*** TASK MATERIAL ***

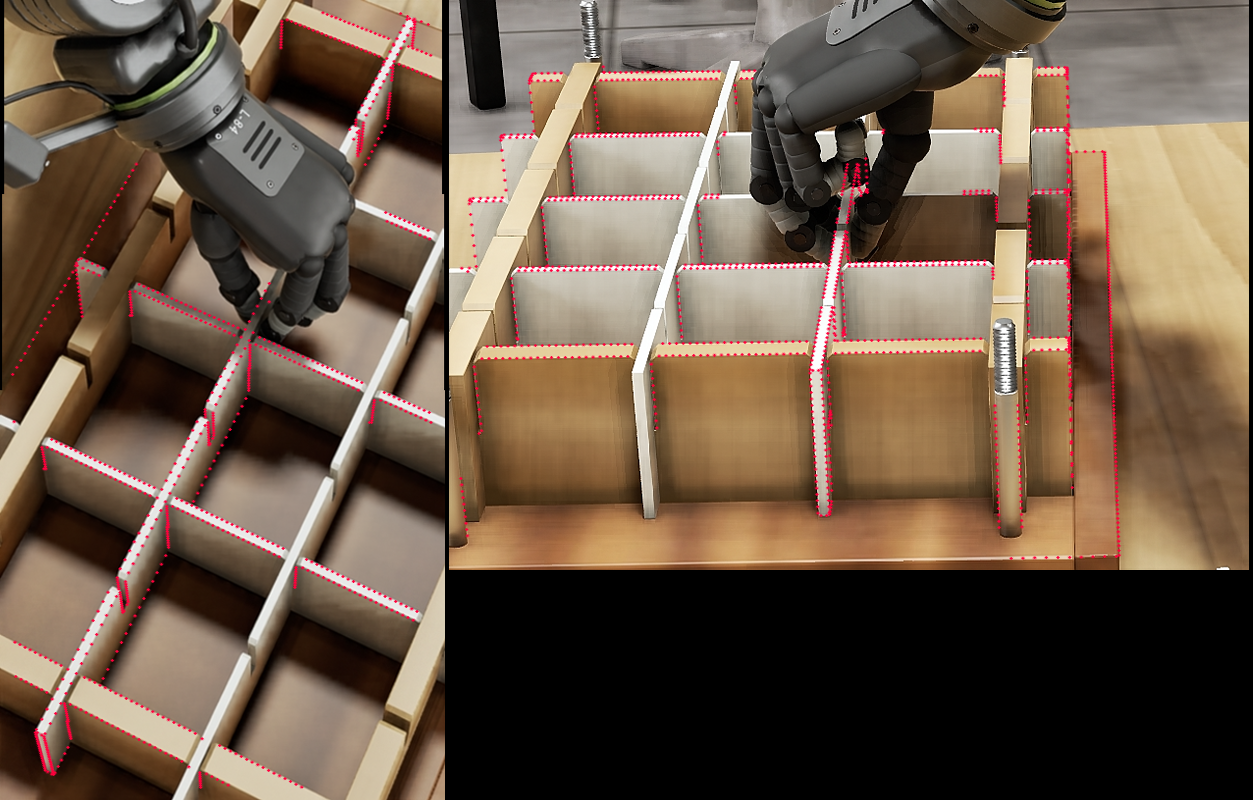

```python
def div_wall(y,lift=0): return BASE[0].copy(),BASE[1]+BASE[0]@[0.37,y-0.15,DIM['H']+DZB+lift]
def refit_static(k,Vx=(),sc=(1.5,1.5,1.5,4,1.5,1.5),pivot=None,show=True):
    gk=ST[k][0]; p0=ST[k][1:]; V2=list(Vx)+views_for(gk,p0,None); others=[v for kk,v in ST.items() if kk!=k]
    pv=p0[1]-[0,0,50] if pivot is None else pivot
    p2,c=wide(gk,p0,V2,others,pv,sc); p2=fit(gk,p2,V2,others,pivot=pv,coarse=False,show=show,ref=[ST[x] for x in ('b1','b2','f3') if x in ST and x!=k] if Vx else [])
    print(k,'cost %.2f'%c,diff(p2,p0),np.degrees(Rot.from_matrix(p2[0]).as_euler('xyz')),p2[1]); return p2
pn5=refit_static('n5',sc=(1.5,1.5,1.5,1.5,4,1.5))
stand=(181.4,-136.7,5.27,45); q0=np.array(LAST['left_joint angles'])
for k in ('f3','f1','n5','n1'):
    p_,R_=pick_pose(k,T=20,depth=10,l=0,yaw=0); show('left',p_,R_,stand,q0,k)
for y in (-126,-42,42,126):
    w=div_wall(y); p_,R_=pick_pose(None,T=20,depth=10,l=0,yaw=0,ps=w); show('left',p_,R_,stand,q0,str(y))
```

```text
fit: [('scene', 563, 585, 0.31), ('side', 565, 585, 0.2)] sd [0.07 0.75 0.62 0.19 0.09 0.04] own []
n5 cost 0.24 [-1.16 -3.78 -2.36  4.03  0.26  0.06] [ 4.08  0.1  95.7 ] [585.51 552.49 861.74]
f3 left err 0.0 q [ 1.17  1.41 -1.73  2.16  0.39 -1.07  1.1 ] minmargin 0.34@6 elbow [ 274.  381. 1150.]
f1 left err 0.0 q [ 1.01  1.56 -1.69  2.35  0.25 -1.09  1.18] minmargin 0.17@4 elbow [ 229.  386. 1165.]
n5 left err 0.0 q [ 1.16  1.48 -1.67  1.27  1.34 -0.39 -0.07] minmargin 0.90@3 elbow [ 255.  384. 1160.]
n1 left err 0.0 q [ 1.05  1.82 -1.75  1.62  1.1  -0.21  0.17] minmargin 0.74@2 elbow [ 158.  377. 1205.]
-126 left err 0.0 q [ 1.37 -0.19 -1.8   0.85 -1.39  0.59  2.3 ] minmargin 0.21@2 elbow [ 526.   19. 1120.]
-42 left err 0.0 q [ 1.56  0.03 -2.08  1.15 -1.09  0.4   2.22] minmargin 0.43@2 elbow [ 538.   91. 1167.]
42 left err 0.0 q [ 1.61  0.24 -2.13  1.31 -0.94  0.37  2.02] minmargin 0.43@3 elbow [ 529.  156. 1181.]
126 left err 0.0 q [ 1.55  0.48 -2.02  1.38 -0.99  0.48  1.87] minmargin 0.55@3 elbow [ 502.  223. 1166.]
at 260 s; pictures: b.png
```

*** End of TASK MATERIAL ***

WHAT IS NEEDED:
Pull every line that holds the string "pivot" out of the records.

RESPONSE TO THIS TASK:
def refit_static(k,Vx=(),sc=(1.5,1.5,1.5,4,1.5,1.5),pivot=None,show=True):
    pv=p0[1]-[0,0,50] if pivot is None else pivot
    p2,c=wide(gk,p0,V2,others,pv,sc); p2=fit(gk,p2,V2,others,pivot=pv,coarse=False,show=show,ref=[ST[x] for x in ('b1','b2','f3') if x in ST and x!=k] if Vx else [])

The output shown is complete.